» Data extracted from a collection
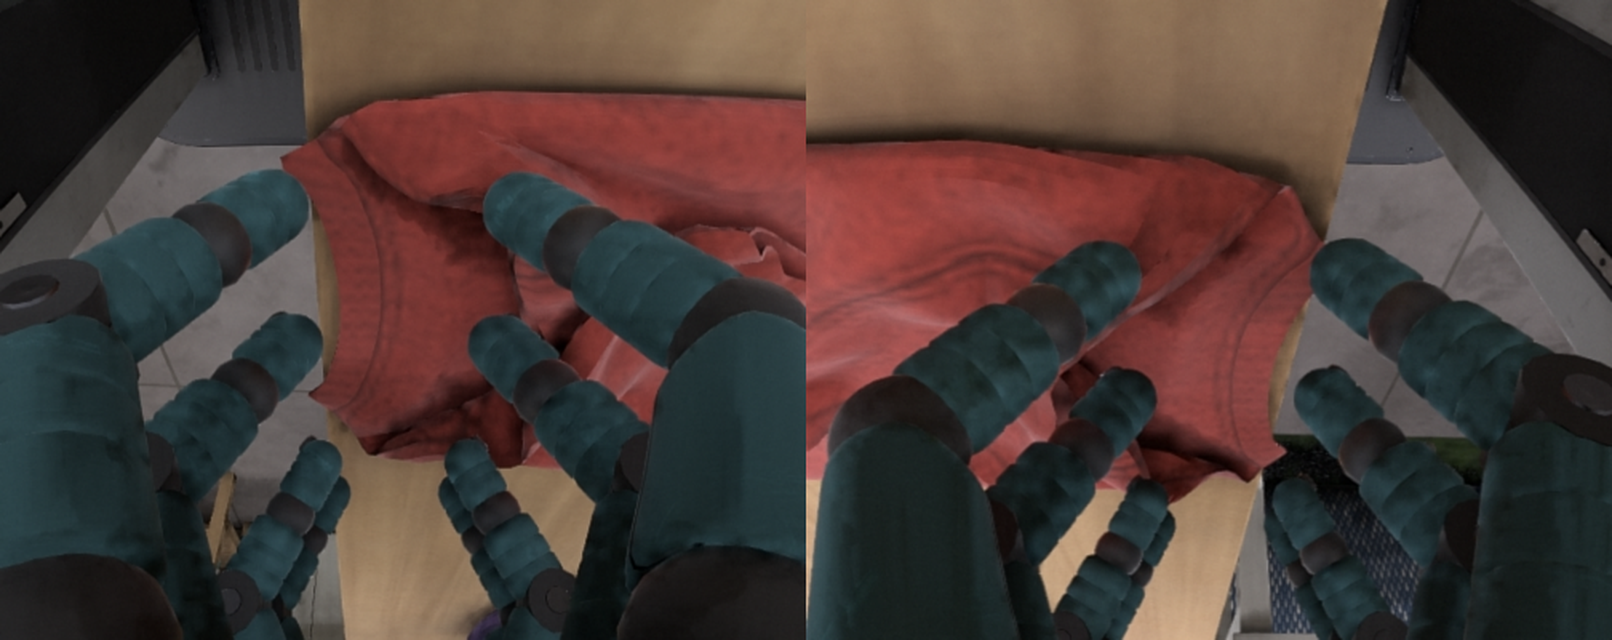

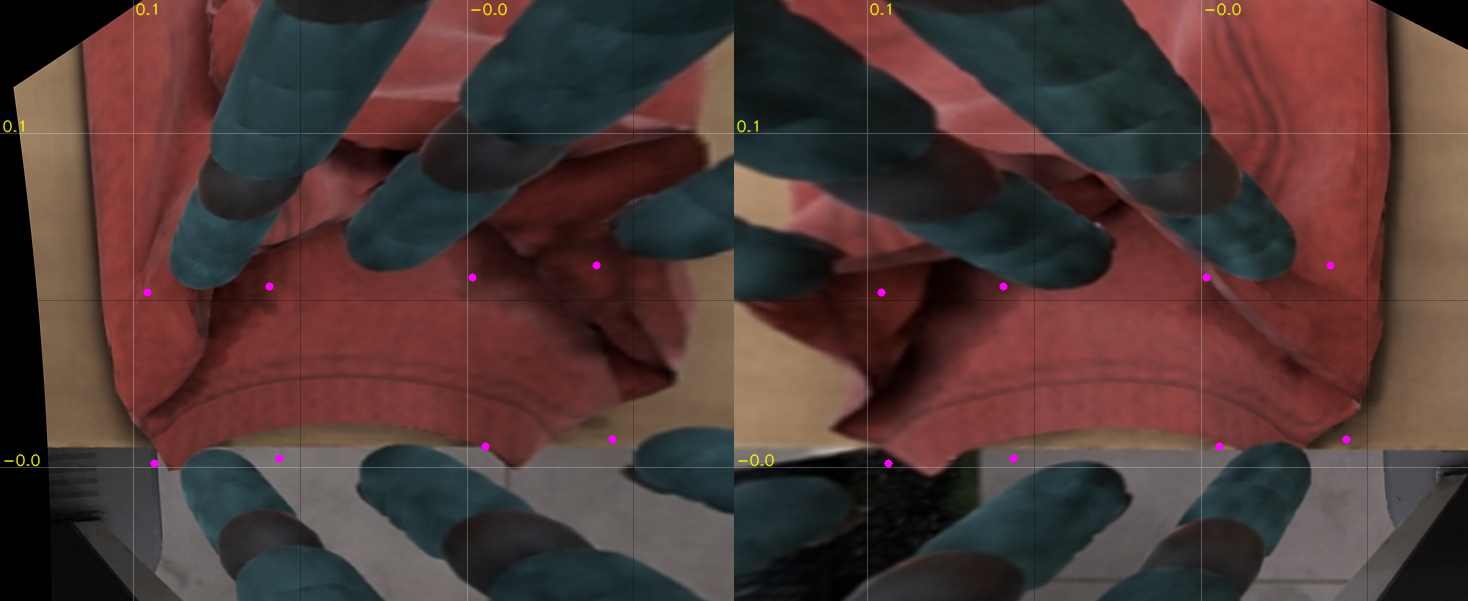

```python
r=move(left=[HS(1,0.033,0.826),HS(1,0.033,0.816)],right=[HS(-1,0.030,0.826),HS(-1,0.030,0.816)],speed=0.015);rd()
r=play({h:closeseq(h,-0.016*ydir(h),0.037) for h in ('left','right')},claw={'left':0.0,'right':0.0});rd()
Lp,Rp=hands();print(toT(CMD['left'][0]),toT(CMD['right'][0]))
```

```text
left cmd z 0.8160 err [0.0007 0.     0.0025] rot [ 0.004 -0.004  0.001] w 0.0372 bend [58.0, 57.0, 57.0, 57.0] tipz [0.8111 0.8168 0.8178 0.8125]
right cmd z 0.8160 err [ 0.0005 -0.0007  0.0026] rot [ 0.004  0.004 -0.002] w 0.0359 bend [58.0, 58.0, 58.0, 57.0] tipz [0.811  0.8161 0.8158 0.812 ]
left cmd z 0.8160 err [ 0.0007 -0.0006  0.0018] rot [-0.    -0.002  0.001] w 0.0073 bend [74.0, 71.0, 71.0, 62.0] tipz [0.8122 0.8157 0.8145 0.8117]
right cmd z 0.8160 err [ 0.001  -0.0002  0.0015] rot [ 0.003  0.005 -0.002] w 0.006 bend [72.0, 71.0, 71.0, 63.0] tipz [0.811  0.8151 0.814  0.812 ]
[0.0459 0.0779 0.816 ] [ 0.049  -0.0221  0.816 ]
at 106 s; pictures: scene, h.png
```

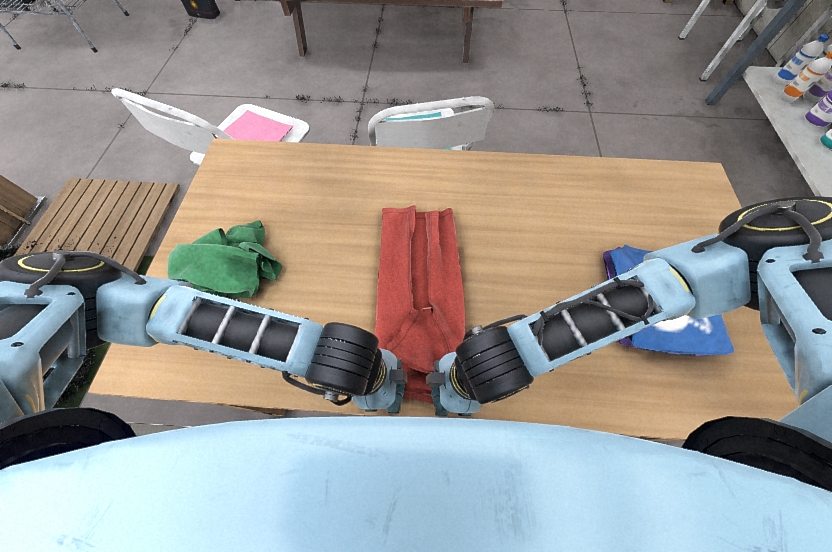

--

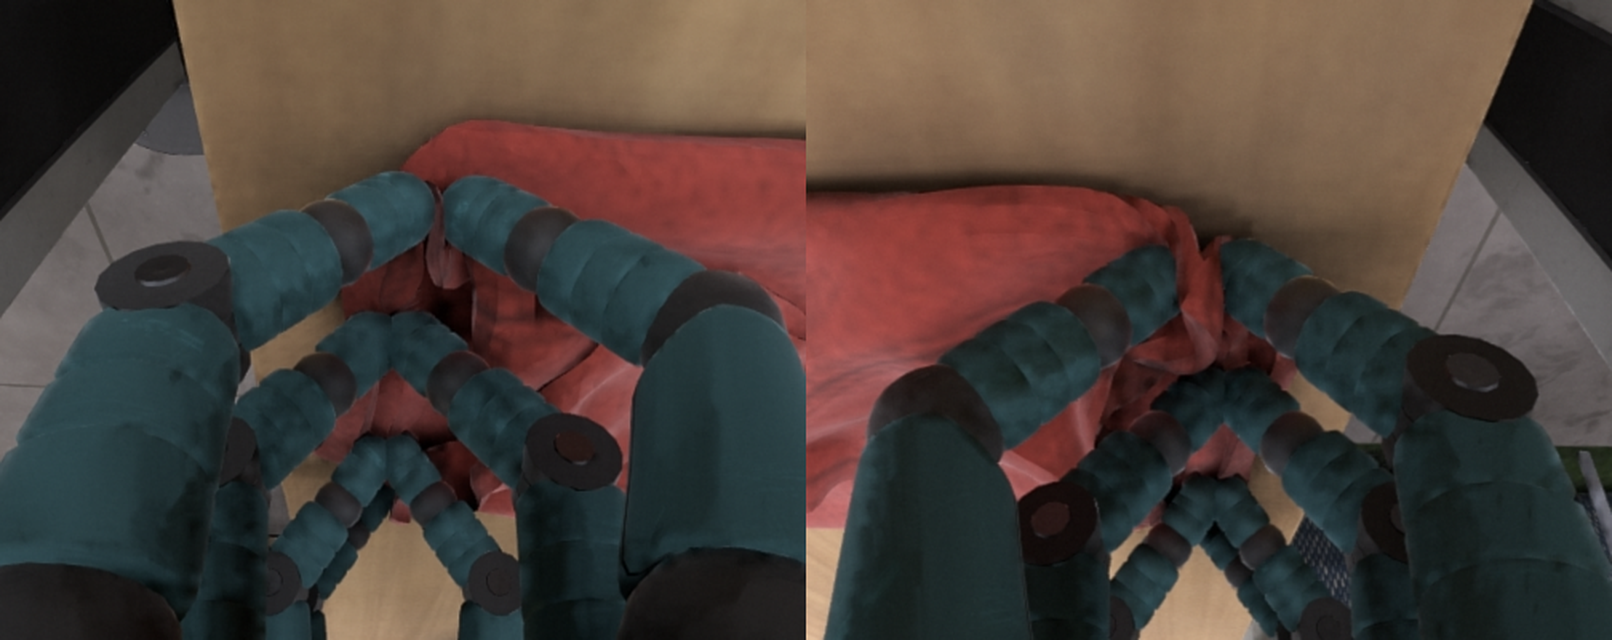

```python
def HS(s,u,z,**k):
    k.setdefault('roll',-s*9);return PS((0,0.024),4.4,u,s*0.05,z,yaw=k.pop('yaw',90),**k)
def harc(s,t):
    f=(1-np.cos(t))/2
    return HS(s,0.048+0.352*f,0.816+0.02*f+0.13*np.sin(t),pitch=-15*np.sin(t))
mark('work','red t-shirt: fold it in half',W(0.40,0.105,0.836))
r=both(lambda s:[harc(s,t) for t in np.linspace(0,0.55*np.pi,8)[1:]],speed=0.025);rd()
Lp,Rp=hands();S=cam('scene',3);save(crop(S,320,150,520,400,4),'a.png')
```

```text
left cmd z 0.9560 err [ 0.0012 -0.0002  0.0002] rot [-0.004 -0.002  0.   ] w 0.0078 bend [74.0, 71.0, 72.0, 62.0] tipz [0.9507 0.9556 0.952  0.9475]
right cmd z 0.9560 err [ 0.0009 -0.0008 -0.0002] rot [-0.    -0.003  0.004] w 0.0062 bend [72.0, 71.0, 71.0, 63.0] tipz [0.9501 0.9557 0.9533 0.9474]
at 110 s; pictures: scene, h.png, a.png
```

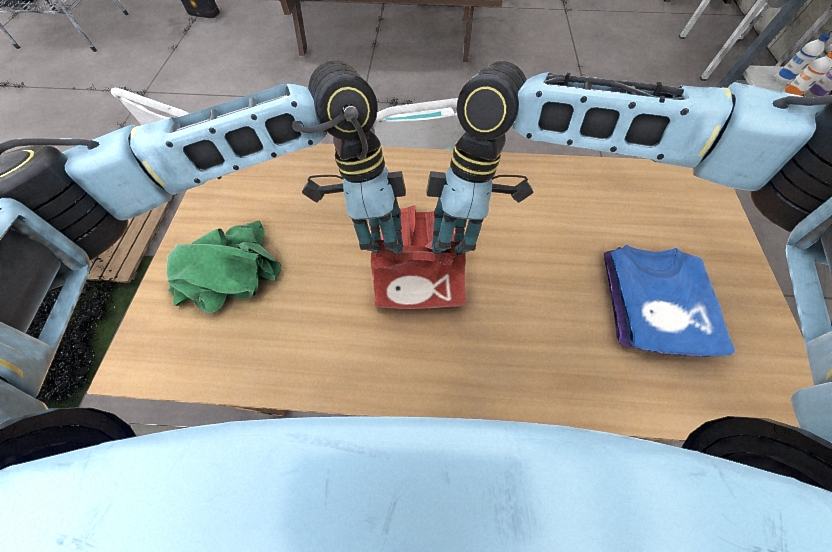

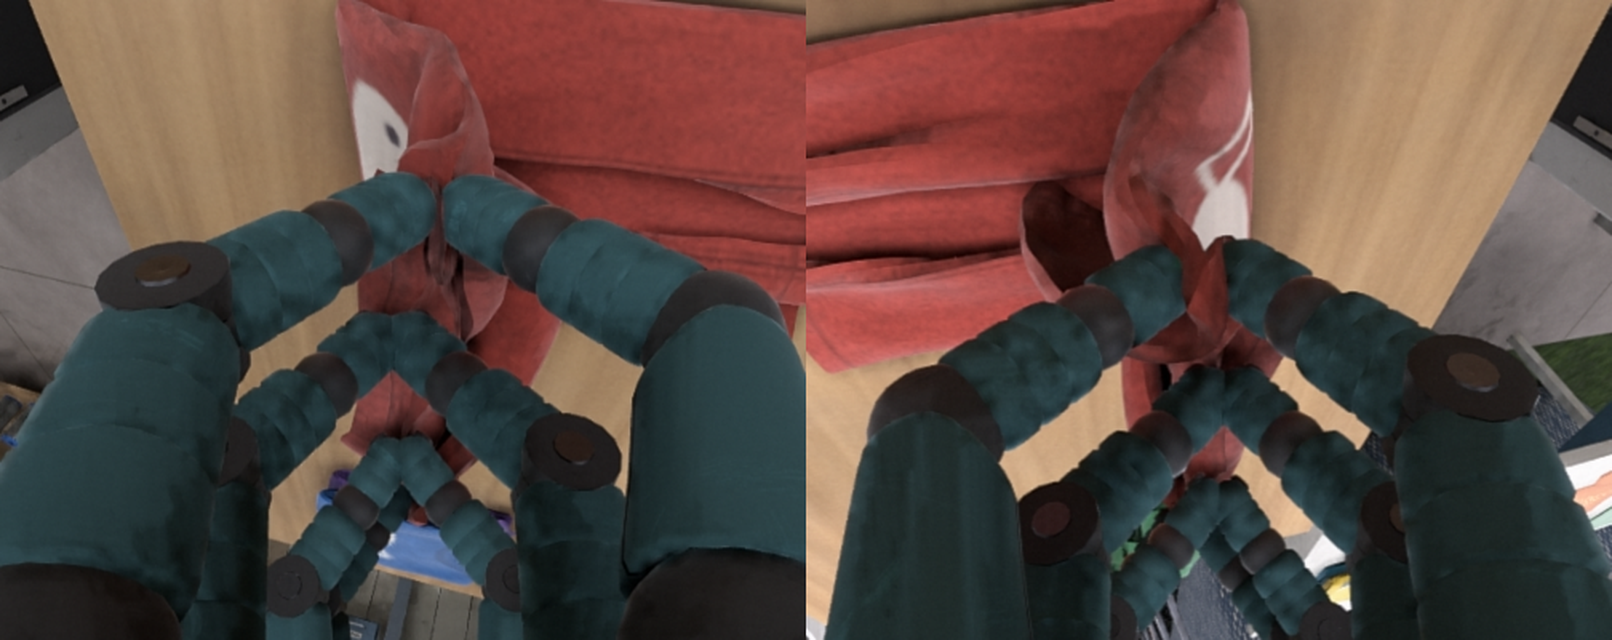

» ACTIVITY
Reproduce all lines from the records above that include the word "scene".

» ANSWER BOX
at 106 s; pictures: scene, h.png
Lp,Rp=hands();S=cam('scene',3);save(crop(S,320,150,520,400,4),'a.png')
at 110 s; pictures: scene, h.png, a.png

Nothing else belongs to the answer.